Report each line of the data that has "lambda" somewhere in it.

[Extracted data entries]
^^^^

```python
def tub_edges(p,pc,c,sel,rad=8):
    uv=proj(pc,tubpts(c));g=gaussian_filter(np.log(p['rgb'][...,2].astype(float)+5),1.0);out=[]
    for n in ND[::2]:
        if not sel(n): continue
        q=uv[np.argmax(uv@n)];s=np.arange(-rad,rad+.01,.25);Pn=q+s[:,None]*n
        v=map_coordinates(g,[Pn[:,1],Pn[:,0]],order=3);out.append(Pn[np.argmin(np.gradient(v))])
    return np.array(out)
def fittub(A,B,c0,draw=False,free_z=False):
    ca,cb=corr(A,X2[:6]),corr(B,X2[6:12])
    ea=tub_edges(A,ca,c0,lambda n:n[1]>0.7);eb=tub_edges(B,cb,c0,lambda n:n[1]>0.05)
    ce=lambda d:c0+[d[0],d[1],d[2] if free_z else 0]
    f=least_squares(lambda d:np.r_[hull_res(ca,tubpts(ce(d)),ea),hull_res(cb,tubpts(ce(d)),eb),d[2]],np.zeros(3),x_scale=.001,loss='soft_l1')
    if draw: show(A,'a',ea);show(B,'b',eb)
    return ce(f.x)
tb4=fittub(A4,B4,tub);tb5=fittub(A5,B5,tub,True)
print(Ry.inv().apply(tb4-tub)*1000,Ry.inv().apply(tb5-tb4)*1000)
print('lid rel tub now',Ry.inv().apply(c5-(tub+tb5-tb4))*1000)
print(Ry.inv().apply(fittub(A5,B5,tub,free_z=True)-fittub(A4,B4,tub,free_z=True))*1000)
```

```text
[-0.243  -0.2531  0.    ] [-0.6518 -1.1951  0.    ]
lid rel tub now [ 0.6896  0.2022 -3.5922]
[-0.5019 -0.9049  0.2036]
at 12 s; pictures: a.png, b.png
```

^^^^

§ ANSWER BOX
    ea=tub_edges(A,ca,c0,lambda n:n[1]>0.7);eb=tub_edges(B,cb,c0,lambda n:n[1]>0.05)
    ce=lambda d:c0+[d[0],d[1],d[2] if free_z else 0]
    f=least_squares(lambda d:np.r_[hull_res(ca,tubpts(ce(d)),ea),hull_res(cb,tubpts(ce(d)),eb),d[2]],np.zeros(3),x_scale=.001,loss='soft_l1')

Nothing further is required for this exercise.